Honestly, without Michaela Coel in a leading role, this film would have gotten a much lower rating from me. She’s great, but this is kind of a mess.

Would my darling blog wife share a kebab with this one or use the closest sharp object to keep it at bay? Read her review to find out!

3 thoughts on “Been So Long, or: I’ll Buy You a Kebab”

  1. Completely agree. I wasn’t even sure if Raymond had dated that girl or was just talking to her and that’s not on me, it’s on the frailty of the subplot. I read in another review somewhere that it would be utter madness to confront someone the way Yvonne does Gil outside that club, especially when he’s do clearly unstable and in need of professional help.

    And I also agree about the way his mental health is framed, is he the comedy character or do we need to take him a bit more seriously? When he finally confronts Raymond I was concerned about the way the tone was shifting but they just ended up cuddling. Bizarre.

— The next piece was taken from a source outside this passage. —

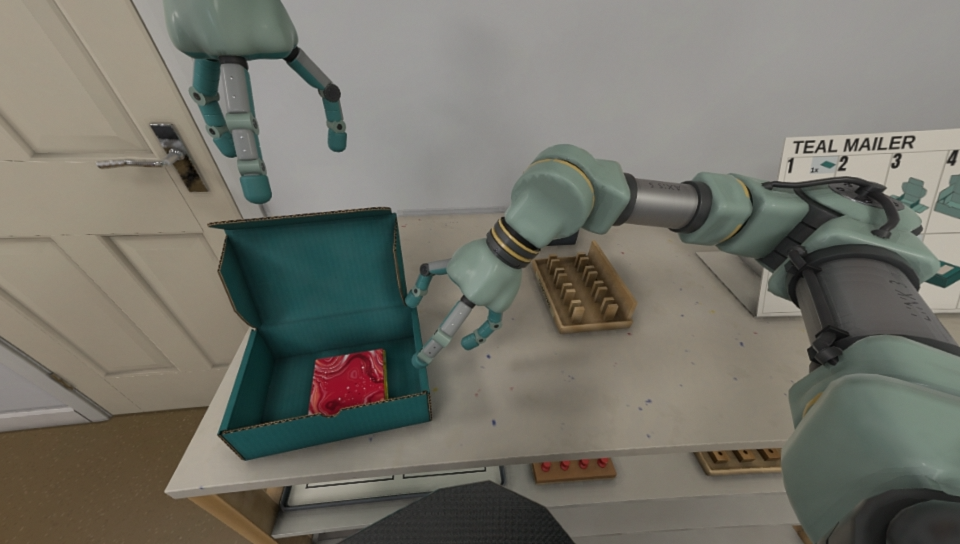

    Michaela Coel though. And kebabs. And Camden forever xoxo

    Liked by 2 people

    1. Oooooooooh, yeah, the scene where Yvonne confronted Gil was so bizarre. I didn’t understand how we as the audience were supposed to read that–it didn’t really feel empowering since Gil was very obviously unwell. But I also didn’t totally sympathize with him since he was acting so damn creepy in most of his other scenes. Like so much of this film, I found myself asking what the point was.
      For real, if this film had just been Michaela Coel going for kebabs with various characters, I probably would have been way more into it.